Uitspraak
RECHTBANK NOORD-HOLLAND
Koninklijke PostNL B.V.,
Rechtbank Noord-Holland
In deze zaak heeft de Rechtbank Noord-Holland op 16 februari 2018 uitspraak gedaan in een verzoek tot ontbinding van de arbeidsovereenkomst tussen Koninklijke PostNL B.V. (de werkgeefster) en een werknemer die zich ziek had gemeld. De werknemer heeft zich na zijn ziekmelding op 21 april 2017 niet meer laten horen en heeft geen enkele poging gedaan om te voldoen aan zijn re-integratieverplichtingen. Ondanks herhaalde uitnodigingen en aanmaningen van de werkgeefster om contact op te nemen en zich te laten controleren door de bedrijfsarts, heeft de werknemer niet gereageerd. De werkgeefster heeft uiteindelijk een verzoek tot ontbinding van de arbeidsovereenkomst ingediend, waarbij zij zich beroept op ernstig verwijtbaar handelen van de werknemer.
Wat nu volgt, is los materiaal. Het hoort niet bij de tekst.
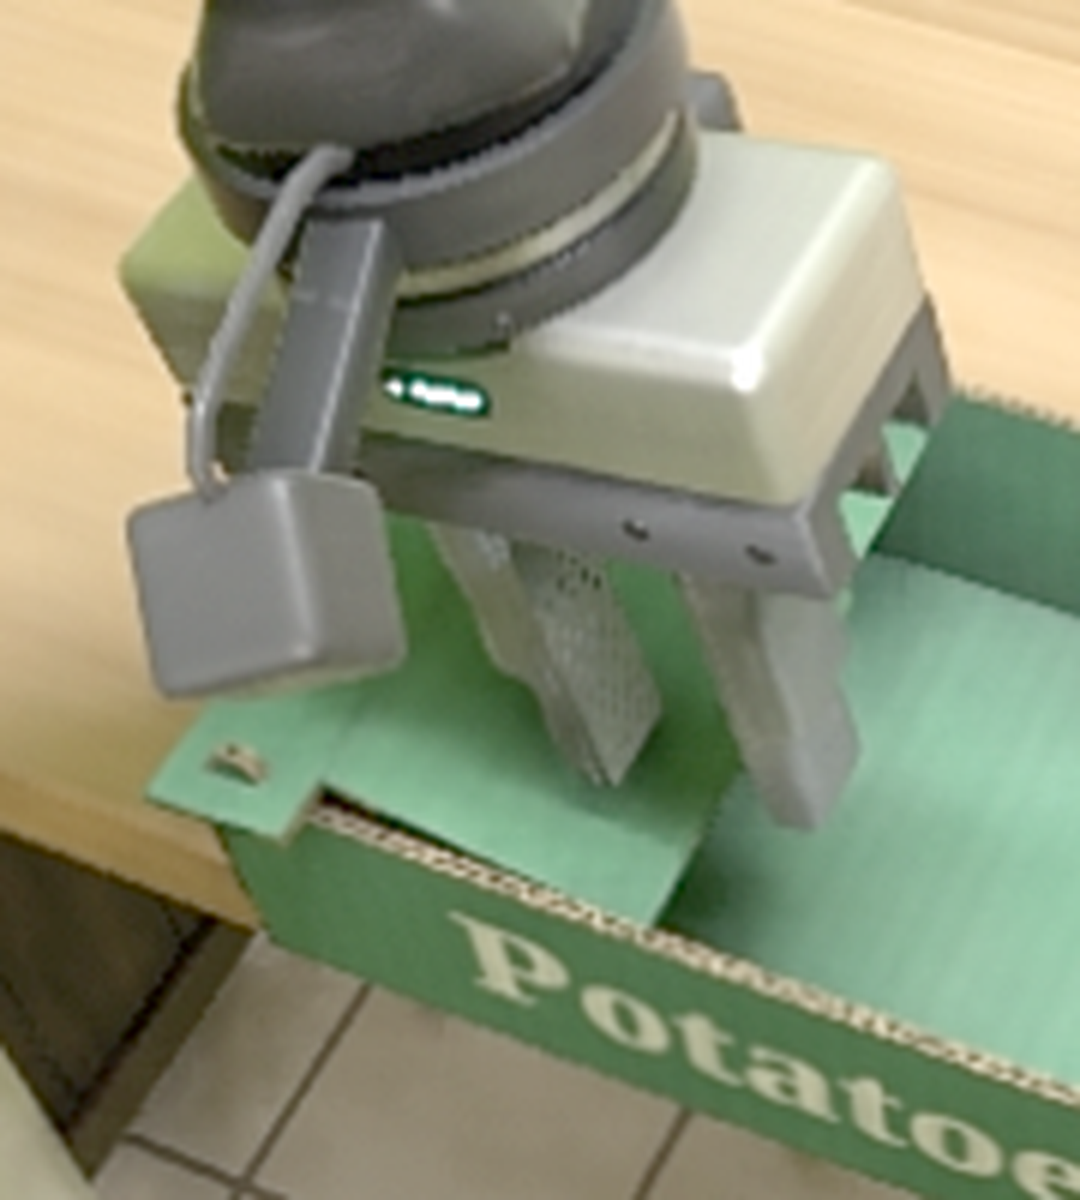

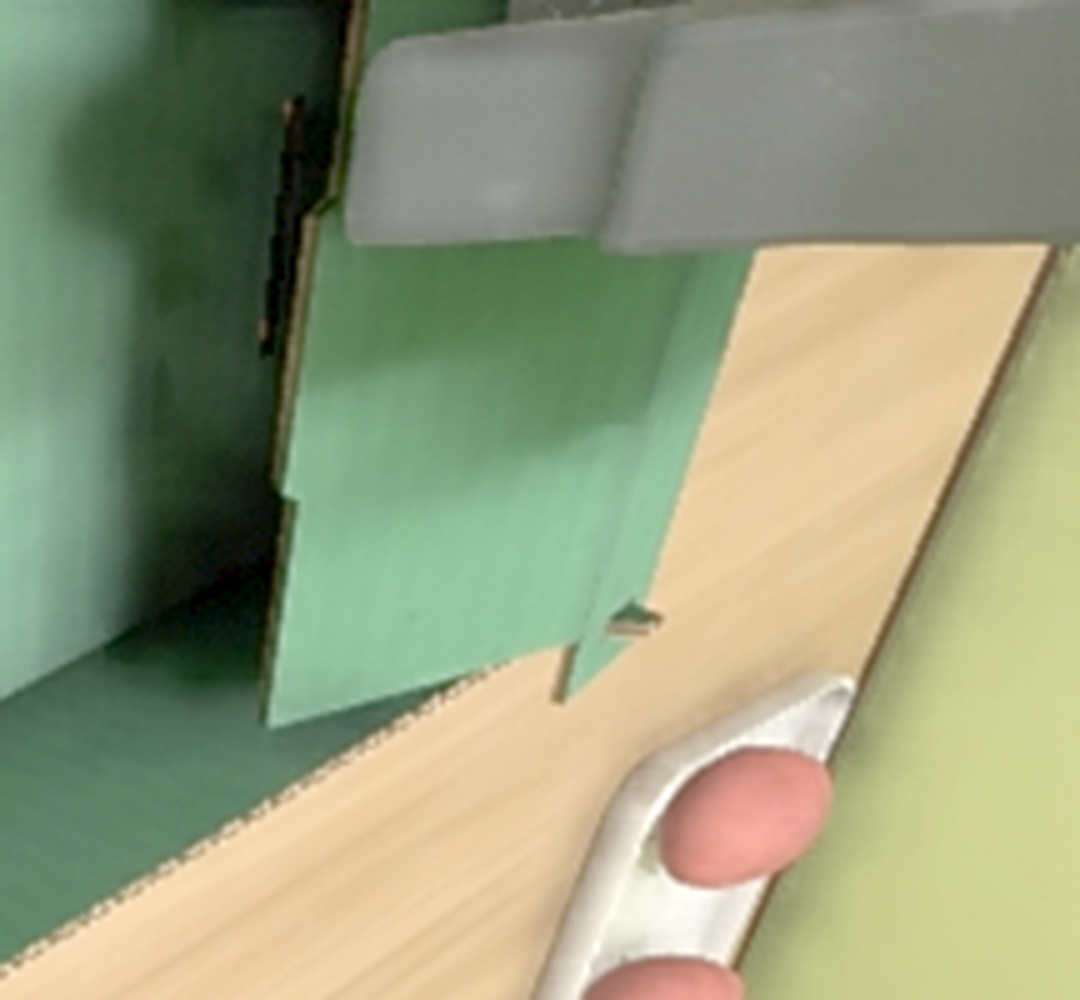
De kantonrechter heeft vastgesteld dat de werknemer niet is verschenen op de zitting en dat hij niet heeft gereageerd op de correspondentie van de werkgeefster. De rechter heeft geoordeeld dat de werkgeefster voldoende heeft aangetoond dat de werknemer zijn wettelijke re-integratieverplichtingen niet is nagekomen en dat er sprake is van ernstig verwijtbaar handelen. De kantonrechter heeft de arbeidsovereenkomst ontbonden met ingang van de uitspraak en bepaald dat de werkgeefster geen transitievergoeding aan de werknemer verschuldigd is. Tevens is de werknemer veroordeeld in de proceskosten van de procedure.
De beslissing van de kantonrechter is gebaseerd op de artikelen 7:669 en 7:671b van het Burgerlijk Wetboek, die de voorwaarden voor ontbinding van een arbeidsovereenkomst en de gevolgen daarvan regelen. De rechter heeft geconcludeerd dat herplaatsing van de werknemer niet mogelijk is en dat de omstandigheden zodanig zijn dat van de werkgeefster niet kan worden gevergd de arbeidsovereenkomst voort te zetten.